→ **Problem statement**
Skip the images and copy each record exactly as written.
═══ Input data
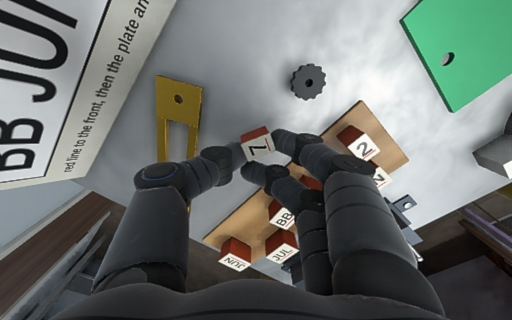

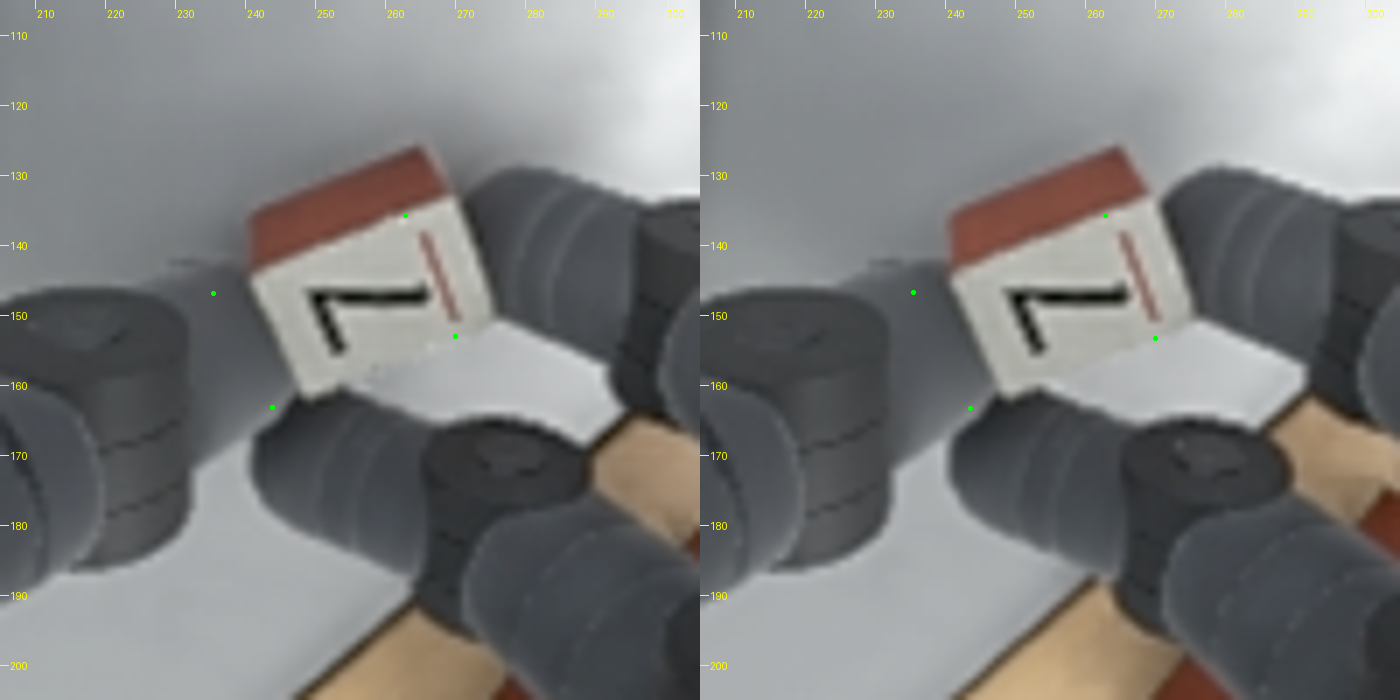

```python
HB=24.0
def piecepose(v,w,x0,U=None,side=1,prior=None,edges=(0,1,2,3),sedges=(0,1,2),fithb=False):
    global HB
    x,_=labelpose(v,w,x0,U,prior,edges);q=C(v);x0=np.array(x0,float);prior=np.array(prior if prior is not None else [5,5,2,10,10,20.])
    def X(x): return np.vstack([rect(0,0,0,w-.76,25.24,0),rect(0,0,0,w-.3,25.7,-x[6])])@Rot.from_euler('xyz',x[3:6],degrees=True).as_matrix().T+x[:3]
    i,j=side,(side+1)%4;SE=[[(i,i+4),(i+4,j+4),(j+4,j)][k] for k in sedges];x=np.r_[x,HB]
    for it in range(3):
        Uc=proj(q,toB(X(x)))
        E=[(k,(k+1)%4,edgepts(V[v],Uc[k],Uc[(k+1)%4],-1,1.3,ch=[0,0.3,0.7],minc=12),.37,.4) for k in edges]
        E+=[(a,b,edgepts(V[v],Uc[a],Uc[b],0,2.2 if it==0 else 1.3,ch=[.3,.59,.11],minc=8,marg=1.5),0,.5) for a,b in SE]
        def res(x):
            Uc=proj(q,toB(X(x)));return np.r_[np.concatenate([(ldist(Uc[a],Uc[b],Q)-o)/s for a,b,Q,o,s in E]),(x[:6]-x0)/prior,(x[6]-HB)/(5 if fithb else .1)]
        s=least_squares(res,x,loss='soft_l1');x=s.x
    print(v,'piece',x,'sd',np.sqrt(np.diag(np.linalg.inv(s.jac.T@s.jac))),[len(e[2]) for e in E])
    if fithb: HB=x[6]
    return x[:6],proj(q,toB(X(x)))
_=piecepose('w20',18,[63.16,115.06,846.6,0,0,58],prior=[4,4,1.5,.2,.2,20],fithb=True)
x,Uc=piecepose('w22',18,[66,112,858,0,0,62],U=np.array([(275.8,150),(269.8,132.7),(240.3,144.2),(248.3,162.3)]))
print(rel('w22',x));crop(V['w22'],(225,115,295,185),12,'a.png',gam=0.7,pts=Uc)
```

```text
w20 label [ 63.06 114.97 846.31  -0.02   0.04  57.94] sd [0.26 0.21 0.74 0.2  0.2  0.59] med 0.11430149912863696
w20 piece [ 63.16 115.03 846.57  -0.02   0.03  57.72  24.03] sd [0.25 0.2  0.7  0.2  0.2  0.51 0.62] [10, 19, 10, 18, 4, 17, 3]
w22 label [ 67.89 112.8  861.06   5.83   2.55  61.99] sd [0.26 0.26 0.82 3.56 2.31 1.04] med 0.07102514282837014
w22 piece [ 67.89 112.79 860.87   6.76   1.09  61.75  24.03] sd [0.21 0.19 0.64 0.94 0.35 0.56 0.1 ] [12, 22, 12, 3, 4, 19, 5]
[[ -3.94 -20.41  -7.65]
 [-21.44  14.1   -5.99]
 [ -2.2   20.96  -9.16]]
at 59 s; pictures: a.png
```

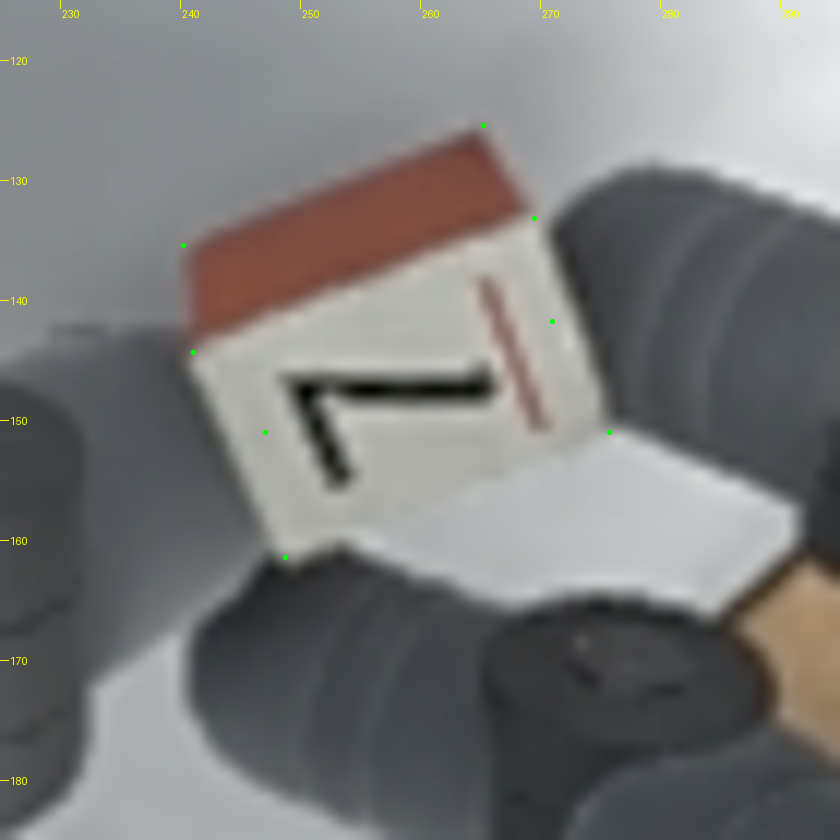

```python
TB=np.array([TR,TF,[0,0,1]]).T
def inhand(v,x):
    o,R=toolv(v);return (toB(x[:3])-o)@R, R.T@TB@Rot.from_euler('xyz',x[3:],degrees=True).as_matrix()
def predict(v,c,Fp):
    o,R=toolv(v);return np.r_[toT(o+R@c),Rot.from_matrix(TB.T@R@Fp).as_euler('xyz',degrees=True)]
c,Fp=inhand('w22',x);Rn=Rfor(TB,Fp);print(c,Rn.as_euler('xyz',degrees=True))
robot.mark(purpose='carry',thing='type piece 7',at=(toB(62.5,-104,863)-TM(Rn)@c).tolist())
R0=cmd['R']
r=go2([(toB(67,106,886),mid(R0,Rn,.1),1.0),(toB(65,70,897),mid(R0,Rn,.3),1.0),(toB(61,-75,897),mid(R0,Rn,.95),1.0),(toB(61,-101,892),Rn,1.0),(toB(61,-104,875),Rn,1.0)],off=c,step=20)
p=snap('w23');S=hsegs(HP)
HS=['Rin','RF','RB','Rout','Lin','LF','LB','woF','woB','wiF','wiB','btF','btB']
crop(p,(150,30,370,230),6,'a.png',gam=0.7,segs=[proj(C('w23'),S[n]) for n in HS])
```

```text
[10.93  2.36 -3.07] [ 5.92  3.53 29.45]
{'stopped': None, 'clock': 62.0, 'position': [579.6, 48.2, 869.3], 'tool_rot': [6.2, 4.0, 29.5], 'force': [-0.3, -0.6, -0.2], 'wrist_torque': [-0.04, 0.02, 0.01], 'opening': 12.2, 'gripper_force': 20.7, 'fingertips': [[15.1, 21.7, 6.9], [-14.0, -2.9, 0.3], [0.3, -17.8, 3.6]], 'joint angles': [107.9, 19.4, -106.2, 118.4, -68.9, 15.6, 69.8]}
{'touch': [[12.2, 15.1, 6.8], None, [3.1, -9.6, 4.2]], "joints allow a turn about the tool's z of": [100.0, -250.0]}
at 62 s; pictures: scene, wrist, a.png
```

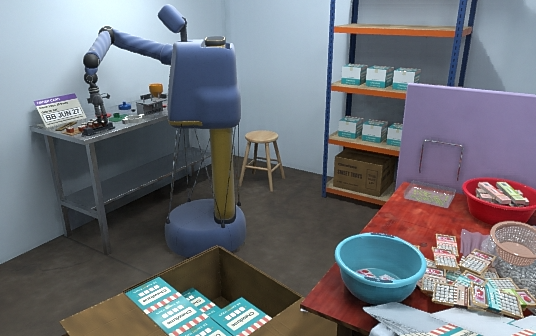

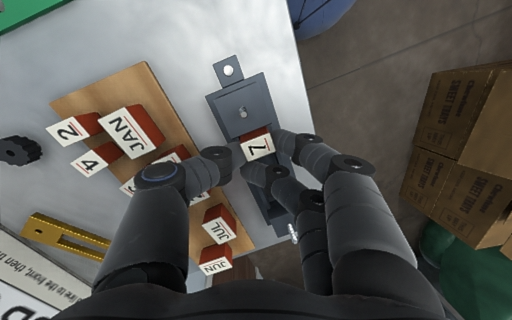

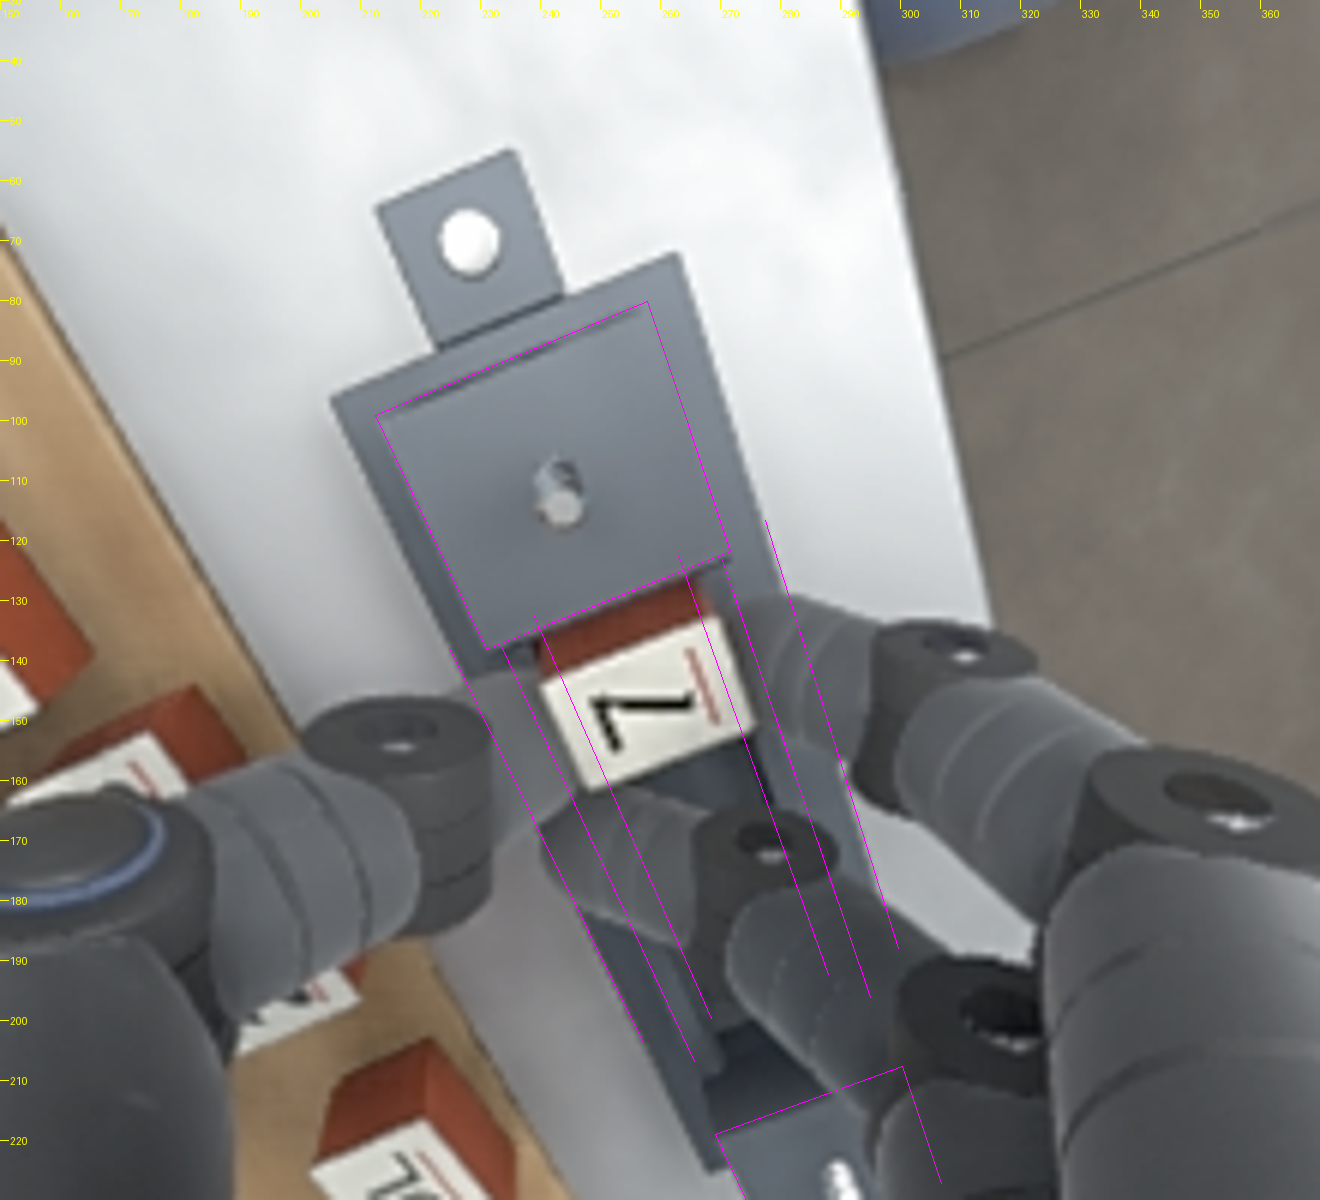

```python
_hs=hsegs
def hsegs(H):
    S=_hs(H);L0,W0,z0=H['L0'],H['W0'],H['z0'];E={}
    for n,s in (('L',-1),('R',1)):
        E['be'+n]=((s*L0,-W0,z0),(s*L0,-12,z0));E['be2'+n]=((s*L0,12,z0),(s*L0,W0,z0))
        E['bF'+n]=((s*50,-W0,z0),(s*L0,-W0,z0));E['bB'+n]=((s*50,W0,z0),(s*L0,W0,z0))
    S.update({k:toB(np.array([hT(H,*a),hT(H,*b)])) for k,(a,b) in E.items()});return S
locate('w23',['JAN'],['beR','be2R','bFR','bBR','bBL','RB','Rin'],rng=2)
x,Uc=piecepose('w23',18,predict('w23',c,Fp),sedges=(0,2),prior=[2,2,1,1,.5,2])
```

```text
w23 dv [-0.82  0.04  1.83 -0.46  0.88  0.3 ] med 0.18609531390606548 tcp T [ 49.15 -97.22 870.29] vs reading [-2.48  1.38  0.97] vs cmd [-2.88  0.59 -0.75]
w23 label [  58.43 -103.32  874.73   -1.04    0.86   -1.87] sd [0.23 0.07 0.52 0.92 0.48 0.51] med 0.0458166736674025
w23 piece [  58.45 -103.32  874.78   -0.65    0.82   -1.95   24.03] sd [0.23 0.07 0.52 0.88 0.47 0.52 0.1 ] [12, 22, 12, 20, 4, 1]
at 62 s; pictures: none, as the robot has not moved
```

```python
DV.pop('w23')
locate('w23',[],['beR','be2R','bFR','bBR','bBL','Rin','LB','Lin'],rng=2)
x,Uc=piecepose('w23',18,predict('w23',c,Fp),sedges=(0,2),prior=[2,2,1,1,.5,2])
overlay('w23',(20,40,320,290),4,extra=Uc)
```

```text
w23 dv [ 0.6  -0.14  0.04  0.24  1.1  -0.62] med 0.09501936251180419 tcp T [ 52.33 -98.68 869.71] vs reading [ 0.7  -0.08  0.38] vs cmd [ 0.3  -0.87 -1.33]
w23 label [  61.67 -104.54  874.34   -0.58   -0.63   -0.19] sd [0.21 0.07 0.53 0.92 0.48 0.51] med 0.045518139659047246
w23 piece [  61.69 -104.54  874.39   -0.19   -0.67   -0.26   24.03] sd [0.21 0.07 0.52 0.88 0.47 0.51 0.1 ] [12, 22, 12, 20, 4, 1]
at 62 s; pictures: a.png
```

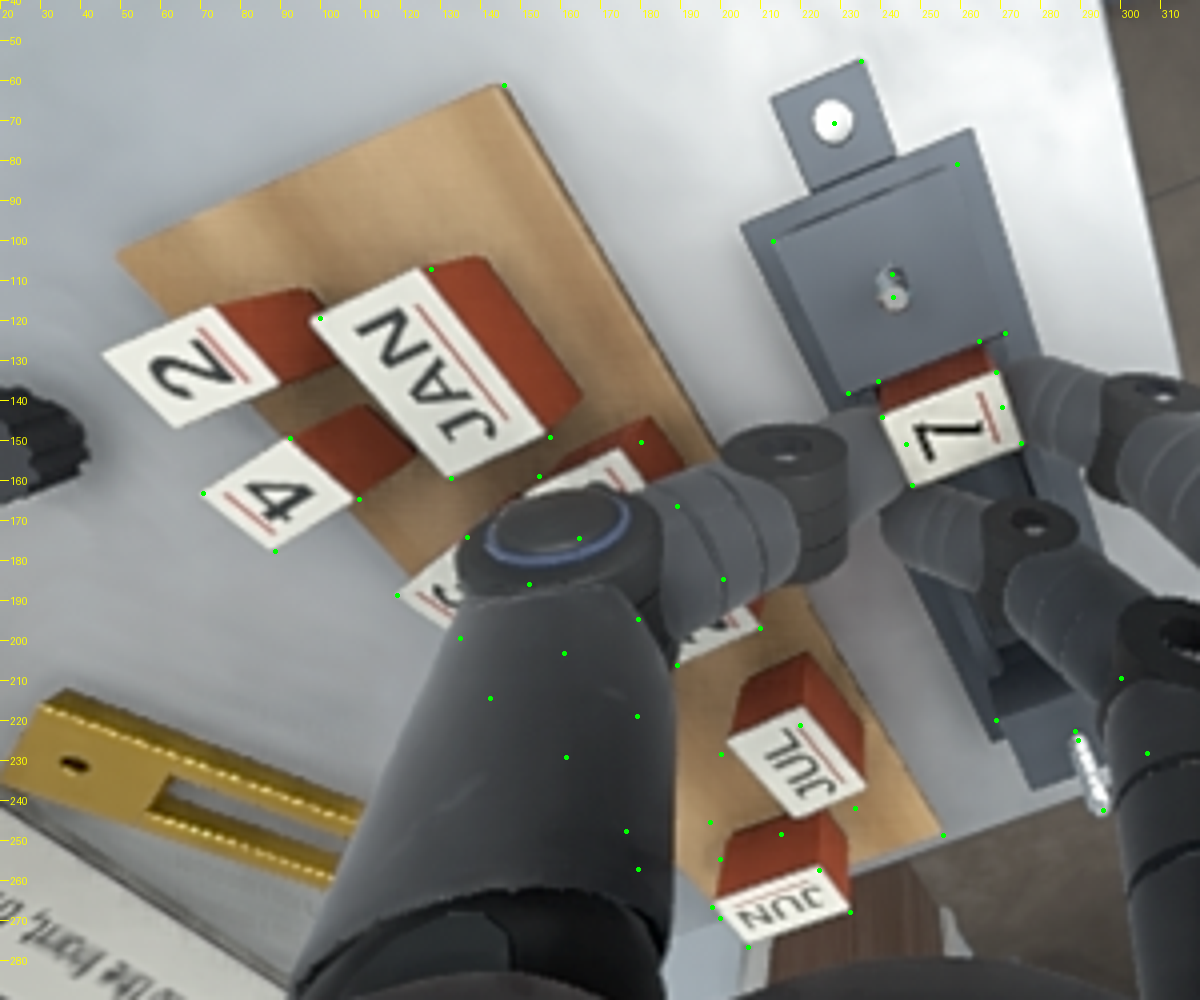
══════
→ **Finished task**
```python
HB=24.0
def piecepose(v,w,x0,U=None,side=1,prior=None,edges=(0,1,2,3),sedges=(0,1,2),fithb=False):
    global HB
    x,_=labelpose(v,w,x0,U,prior,edges);q=C(v);x0=np.array(x0,float);prior=np.array(prior if prior is not None else [5,5,2,10,10,20.])
    def X(x): return np.vstack([rect(0,0,0,w-.76,25.24,0),rect(0,0,0,w-.3,25.7,-x[6])])@Rot.from_euler('xyz',x[3:6],degrees=True).as_matrix().T+x[:3]
    i,j=side,(side+1)%4;SE=[[(i,i+4),(i+4,j+4),(j+4,j)][k] for k in sedges];x=np.r_[x,HB]
    for it in range(3):
        Uc=proj(q,toB(X(x)))
        E=[(k,(k+1)%4,edgepts(V[v],Uc[k],Uc[(k+1)%4],-1,1.3,ch=[0,0.3,0.7],minc=12),.37,.4) for k in edges]
        E+=[(a,b,edgepts(V[v],Uc[a],Uc[b],0,2.2 if it==0 else 1.3,ch=[.3,.59,.11],minc=8,marg=1.5),0,.5) for a,b in SE]
        def res(x):
            Uc=proj(q,toB(X(x)));return np.r_[np.concatenate([(ldist(Uc[a],Uc[b],Q)-o)/s for a,b,Q,o,s in E]),(x[:6]-x0)/prior,(x[6]-HB)/(5 if fithb else .1)]
        s=least_squares(res,x,loss='soft_l1');x=s.x
    print(v,'piece',x,'sd',np.sqrt(np.diag(np.linalg.inv(s.jac.T@s.jac))),[len(e[2]) for e in E])
    if fithb: HB=x[6]
    return x[:6],proj(q,toB(X(x)))
_=piecepose('w20',18,[63.16,115.06,846.6,0,0,58],prior=[4,4,1.5,.2,.2,20],fithb=True)
x,Uc=piecepose('w22',18,[66,112,858,0,0,62],U=np.array([(275.8,150),(269.8,132.7),(240.3,144.2),(248.3,162.3)]))
print(rel('w22',x));crop(V['w22'],(225,115,295,185),12,'a.png',gam=0.7,pts=Uc)
```

```text
w20 label [ 63.06 114.97 846.31  -0.02   0.04  57.94] sd [0.26 0.21 0.74 0.2  0.2  0.59] med 0.11430149912863696
w20 piece [ 63.16 115.03 846.57  -0.02   0.03  57.72  24.03] sd [0.25 0.2  0.7  0.2  0.2  0.51 0.62] [10, 19, 10, 18, 4, 17, 3]
w22 label [ 67.89 112.8  861.06   5.83   2.55  61.99] sd [0.26 0.26 0.82 3.56 2.31 1.04] med 0.07102514282837014
w22 piece [ 67.89 112.79 860.87   6.76   1.09  61.75  24.03] sd [0.21 0.19 0.64 0.94 0.35 0.56 0.1 ] [12, 22, 12, 3, 4, 19, 5]
[[ -3.94 -20.41  -7.65]
 [-21.44  14.1   -5.99]
 [ -2.2   20.96  -9.16]]
at 59 s; pictures: a.png
```


```python
TB=np.array([TR,TF,[0,0,1]]).T
def inhand(v,x):
    o,R=toolv(v);return (toB(x[:3])-o)@R, R.T@TB@Rot.from_euler('xyz',x[3:],degrees=True).as_matrix()
def predict(v,c,Fp):
    o,R=toolv(v);return np.r_[toT(o+R@c),Rot.from_matrix(TB.T@R@Fp).as_euler('xyz',degrees=True)]
c,Fp=inhand('w22',x);Rn=Rfor(TB,Fp);print(c,Rn.as_euler('xyz',degrees=True))
robot.mark(purpose='carry',thing='type piece 7',at=(toB(62.5,-104,863)-TM(Rn)@c).tolist())
R0=cmd['R']
r=go2([(toB(67,106,886),mid(R0,Rn,.1),1.0),(toB(65,70,897),mid(R0,Rn,.3),1.0),(toB(61,-75,897),mid(R0,Rn,.95),1.0),(toB(61,-101,892),Rn,1.0),(toB(61,-104,875),Rn,1.0)],off=c,step=20)
p=snap('w23');S=hsegs(HP)
HS=['Rin','RF','RB','Rout','Lin','LF','LB','woF','woB','wiF','wiB','btF','btB']
crop(p,(150,30,370,230),6,'a.png',gam=0.7,segs=[proj(C('w23'),S[n]) for n in HS])
```

```text
[10.93  2.36 -3.07] [ 5.92  3.53 29.45]
{'stopped': None, 'clock': 62.0, 'position': [579.6, 48.2, 869.3], 'tool_rot': [6.2, 4.0, 29.5], 'force': [-0.3, -0.6, -0.2], 'wrist_torque': [-0.04, 0.02, 0.01], 'opening': 12.2, 'gripper_force': 20.7, 'fingertips': [[15.1, 21.7, 6.9], [-14.0, -2.9, 0.3], [0.3, -17.8, 3.6]], 'joint angles': [107.9, 19.4, -106.2, 118.4, -68.9, 15.6, 69.8]}
{'touch': [[12.2, 15.1, 6.8], None, [3.1, -9.6, 4.2]], "joints allow a turn about the tool's z of": [100.0, -250.0]}
at 62 s; pictures: scene, wrist, a.png
```




```python
_hs=hsegs
def hsegs(H):
    S=_hs(H);L0,W0,z0=H['L0'],H['W0'],H['z0'];E={}
    for n,s in (('L',-1),('R',1)):
        E['be'+n]=((s*L0,-W0,z0),(s*L0,-12,z0));E['be2'+n]=((s*L0,12,z0),(s*L0,W0,z0))
        E['bF'+n]=((s*50,-W0,z0),(s*L0,-W0,z0));E['bB'+n]=((s*50,W0,z0),(s*L0,W0,z0))
    S.update({k:toB(np.array([hT(H,*a),hT(H,*b)])) for k,(a,b) in E.items()});return S
locate('w23',['JAN'],['beR','be2R','bFR','bBR','bBL','RB','Rin'],rng=2)
x,Uc=piecepose('w23',18,predict('w23',c,Fp),sedges=(0,2),prior=[2,2,1,1,.5,2])
```

```text
w23 dv [-0.82  0.04  1.83 -0.46  0.88  0.3 ] med 0.18609531390606548 tcp T [ 49.15 -97.22 870.29] vs reading [-2.48  1.38  0.97] vs cmd [-2.88  0.59 -0.75]
w23 label [  58.43 -103.32  874.73   -1.04    0.86   -1.87] sd [0.23 0.07 0.52 0.92 0.48 0.51] med 0.0458166736674025
w23 piece [  58.45 -103.32  874.78   -0.65    0.82   -1.95   24.03] sd [0.23 0.07 0.52 0.88 0.47 0.52 0.1 ] [12, 22, 12, 20, 4, 1]
at 62 s; pictures: none, as the robot has not moved
```

```python
DV.pop('w23')
locate('w23',[],['beR','be2R','bFR','bBR','bBL','Rin','LB','Lin'],rng=2)
x,Uc=piecepose('w23',18,predict('w23',c,Fp),sedges=(0,2),prior=[2,2,1,1,.5,2])
overlay('w23',(20,40,320,290),4,extra=Uc)
```

```text
w23 dv [ 0.6  -0.14  0.04  0.24  1.1  -0.62] med 0.09501936251180419 tcp T [ 52.33 -98.68 869.71] vs reading [ 0.7  -0.08  0.38] vs cmd [ 0.3  -0.87 -1.33]
w23 label [  61.67 -104.54  874.34   -0.58   -0.63   -0.19] sd [0.21 0.07 0.53 0.92 0.48 0.51] med 0.045518139659047246
w23 piece [  61.69 -104.54  874.39   -0.19   -0.67   -0.26   24.03] sd [0.21 0.07 0.52 0.88 0.47 0.51 0.1 ] [12, 22, 12, 20, 4, 1]
at 62 s; pictures: a.png
```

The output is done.